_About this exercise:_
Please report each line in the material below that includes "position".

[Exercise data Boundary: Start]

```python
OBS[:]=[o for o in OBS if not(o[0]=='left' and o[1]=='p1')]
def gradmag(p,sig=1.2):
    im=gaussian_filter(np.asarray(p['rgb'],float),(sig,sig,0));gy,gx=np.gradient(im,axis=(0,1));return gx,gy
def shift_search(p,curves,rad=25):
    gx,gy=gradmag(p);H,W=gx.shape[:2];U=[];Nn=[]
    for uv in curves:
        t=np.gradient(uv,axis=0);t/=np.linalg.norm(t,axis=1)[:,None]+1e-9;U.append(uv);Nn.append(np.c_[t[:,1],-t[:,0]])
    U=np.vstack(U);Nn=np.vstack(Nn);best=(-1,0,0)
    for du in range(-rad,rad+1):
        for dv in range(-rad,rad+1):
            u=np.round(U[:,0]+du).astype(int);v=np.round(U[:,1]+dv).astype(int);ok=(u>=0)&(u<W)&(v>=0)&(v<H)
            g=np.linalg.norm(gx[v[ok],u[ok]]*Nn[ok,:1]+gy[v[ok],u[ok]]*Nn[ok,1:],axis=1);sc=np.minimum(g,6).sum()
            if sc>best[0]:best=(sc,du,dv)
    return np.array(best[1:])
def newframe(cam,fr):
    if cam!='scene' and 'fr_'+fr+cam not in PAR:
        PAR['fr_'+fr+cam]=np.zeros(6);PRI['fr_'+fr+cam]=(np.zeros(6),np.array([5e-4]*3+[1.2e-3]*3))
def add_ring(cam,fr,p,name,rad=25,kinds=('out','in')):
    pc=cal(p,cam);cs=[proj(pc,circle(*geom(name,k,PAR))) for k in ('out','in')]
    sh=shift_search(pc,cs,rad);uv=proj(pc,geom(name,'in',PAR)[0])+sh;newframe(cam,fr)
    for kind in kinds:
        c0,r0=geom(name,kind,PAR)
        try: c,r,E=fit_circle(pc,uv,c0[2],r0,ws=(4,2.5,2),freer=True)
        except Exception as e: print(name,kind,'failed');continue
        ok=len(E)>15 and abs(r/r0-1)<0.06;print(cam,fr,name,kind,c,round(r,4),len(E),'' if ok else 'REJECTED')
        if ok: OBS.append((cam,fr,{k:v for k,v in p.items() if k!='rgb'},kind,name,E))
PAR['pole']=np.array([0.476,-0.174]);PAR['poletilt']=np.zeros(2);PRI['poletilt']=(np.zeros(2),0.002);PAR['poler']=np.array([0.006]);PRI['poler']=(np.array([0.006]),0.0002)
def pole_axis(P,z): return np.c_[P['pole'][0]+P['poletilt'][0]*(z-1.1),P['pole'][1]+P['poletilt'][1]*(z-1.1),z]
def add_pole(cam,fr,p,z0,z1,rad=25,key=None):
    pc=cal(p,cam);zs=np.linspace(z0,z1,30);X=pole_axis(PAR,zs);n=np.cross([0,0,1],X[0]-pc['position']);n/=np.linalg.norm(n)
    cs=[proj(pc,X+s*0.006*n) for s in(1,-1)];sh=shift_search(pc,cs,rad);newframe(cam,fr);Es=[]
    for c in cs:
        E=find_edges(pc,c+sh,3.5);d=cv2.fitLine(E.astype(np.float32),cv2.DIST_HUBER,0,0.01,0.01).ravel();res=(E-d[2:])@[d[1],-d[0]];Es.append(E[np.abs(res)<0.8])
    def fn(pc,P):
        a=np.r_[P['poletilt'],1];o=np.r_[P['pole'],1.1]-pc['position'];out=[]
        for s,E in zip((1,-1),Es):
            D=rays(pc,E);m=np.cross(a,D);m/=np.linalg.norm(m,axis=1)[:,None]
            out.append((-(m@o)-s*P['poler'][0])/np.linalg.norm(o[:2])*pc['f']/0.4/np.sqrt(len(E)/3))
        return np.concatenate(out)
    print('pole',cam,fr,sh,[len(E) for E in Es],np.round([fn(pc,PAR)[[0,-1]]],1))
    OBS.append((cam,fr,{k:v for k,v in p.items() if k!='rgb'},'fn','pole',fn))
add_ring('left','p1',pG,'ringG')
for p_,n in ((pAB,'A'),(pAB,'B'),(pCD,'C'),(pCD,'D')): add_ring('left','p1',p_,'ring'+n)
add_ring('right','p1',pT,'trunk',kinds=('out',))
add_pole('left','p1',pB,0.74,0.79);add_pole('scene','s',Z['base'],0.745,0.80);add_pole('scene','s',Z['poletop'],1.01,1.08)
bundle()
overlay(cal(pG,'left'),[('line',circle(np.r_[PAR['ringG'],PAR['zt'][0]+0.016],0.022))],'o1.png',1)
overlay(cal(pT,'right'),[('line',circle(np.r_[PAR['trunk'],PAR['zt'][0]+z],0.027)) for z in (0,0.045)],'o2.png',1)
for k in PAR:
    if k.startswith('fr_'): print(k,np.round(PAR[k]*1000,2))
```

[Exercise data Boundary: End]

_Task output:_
    pc=cal(p,cam);zs=np.linspace(z0,z1,30);X=pole_axis(PAR,zs);n=np.cross([0,0,1],X[0]-pc['position']);n/=np.linalg.norm(n)
        a=np.r_[P['poletilt'],1];o=np.r_[P['pole'],1.1]-pc['position'];out=[]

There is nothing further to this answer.